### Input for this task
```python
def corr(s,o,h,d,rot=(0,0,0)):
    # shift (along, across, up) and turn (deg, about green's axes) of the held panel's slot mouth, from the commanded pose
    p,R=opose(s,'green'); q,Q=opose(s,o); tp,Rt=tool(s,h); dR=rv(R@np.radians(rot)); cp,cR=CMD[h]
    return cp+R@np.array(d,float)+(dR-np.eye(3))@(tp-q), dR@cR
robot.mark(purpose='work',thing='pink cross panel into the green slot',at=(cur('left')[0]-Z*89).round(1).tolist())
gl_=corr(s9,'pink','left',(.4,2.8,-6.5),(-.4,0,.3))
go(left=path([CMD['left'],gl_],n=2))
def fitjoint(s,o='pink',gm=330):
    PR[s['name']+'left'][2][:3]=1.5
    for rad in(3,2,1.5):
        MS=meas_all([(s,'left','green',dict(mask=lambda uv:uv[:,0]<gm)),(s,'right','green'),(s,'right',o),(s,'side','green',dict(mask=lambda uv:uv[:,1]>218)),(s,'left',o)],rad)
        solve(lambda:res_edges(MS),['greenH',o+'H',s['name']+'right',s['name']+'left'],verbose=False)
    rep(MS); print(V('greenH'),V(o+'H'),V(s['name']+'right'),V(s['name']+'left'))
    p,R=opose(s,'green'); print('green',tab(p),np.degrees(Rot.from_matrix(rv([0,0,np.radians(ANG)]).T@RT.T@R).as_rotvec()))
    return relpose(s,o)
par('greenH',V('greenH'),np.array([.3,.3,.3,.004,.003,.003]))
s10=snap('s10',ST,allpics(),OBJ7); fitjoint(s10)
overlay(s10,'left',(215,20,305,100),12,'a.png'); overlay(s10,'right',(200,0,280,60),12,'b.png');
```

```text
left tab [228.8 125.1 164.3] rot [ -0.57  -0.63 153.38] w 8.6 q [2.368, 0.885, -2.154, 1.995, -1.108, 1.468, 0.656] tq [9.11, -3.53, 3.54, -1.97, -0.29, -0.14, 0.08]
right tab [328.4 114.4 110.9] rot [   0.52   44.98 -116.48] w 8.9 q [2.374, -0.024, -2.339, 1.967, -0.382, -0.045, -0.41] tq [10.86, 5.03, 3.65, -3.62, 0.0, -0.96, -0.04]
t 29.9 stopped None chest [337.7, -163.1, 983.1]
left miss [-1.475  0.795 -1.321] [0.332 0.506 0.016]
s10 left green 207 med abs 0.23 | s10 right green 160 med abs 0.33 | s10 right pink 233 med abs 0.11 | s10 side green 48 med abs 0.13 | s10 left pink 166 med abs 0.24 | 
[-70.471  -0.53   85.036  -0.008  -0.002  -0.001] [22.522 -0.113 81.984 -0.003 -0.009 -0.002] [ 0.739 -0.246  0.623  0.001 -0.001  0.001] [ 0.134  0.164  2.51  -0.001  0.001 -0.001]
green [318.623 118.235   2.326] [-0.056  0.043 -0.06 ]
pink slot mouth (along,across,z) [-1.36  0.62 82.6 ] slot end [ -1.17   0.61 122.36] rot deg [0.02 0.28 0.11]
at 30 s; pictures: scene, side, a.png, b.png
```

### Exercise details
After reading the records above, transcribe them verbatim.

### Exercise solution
```python
def corr(s,o,h,d,rot=(0,0,0)):
    # shift (along, across, up) and turn (deg, about green's axes) of the held panel's slot mouth, from the commanded pose
    p,R=opose(s,'green'); q,Q=opose(s,o); tp,Rt=tool(s,h); dR=rv(R@np.radians(rot)); cp,cR=CMD[h]
    return cp+R@np.array(d,float)+(dR-np.eye(3))@(tp-q), dR@cR
robot.mark(purpose='work',thing='pink cross panel into the green slot',at=(cur('left')[0]-Z*89).round(1).tolist())
gl_=corr(s9,'pink','left',(.4,2.8,-6.5),(-.4,0,.3))
go(left=path([CMD['left'],gl_],n=2))
def fitjoint(s,o='pink',gm=330):
    PR[s['name']+'left'][2][:3]=1.5
    for rad in(3,2,1.5):
        MS=meas_all([(s,'left','green',dict(mask=lambda uv:uv[:,0]<gm)),(s,'right','green'),(s,'right',o),(s,'side','green',dict(mask=lambda uv:uv[:,1]>218)),(s,'left',o)],rad)
        solve(lambda:res_edges(MS),['greenH',o+'H',s['name']+'right',s['name']+'left'],verbose=False)
    rep(MS); print(V('greenH'),V(o+'H'),V(s['name']+'right'),V(s['name']+'left'))
    p,R=opose(s,'green'); print('green',tab(p),np.degrees(Rot.from_matrix(rv([0,0,np.radians(ANG)]).T@RT.T@R).as_rotvec()))
    return relpose(s,o)
par('greenH',V('greenH'),np.array([.3,.3,.3,.004,.003,.003]))
s10=snap('s10',ST,allpics(),OBJ7); fitjoint(s10)
overlay(s10,'left',(215,20,305,100),12,'a.png'); overlay(s10,'right',(200,0,280,60),12,'b.png');
```

```text
left tab [228.8 125.1 164.3] rot [ -0.57  -0.63 153.38] w 8.6 q [2.368, 0.885, -2.154, 1.995, -1.108, 1.468, 0.656] tq [9.11, -3.53, 3.54, -1.97, -0.29, -0.14, 0.08]
right tab [328.4 114.4 110.9] rot [   0.52   44.98 -116.48] w 8.9 q [2.374, -0.024, -2.339, 1.967, -0.382, -0.045, -0.41] tq [10.86, 5.03, 3.65, -3.62, 0.0, -0.96, -0.04]
t 29.9 stopped None chest [337.7, -163.1, 983.1]
left miss [-1.475  0.795 -1.321] [0.332 0.506 0.016]
s10 left green 207 med abs 0.23 | s10 right green 160 med abs 0.33 | s10 right pink 233 med abs 0.11 | s10 side green 48 med abs 0.13 | s10 left pink 166 med abs 0.24 | 
[-70.471  -0.53   85.036  -0.008  -0.002  -0.001] [22.522 -0.113 81.984 -0.003 -0.009 -0.002] [ 0.739 -0.246  0.623  0.001 -0.001  0.001] [ 0.134  0.164  2.51  -0.001  0.001 -0.001]
green [318.623 118.235   2.326] [-0.056  0.043 -0.06 ]
pink slot mouth (along,across,z) [-1.36  0.62 82.6 ] slot end [ -1.17   0.61 122.36] rot deg [0.02 0.28 0.11]
at 30 s; pictures: scene, side, a.png, b.png
```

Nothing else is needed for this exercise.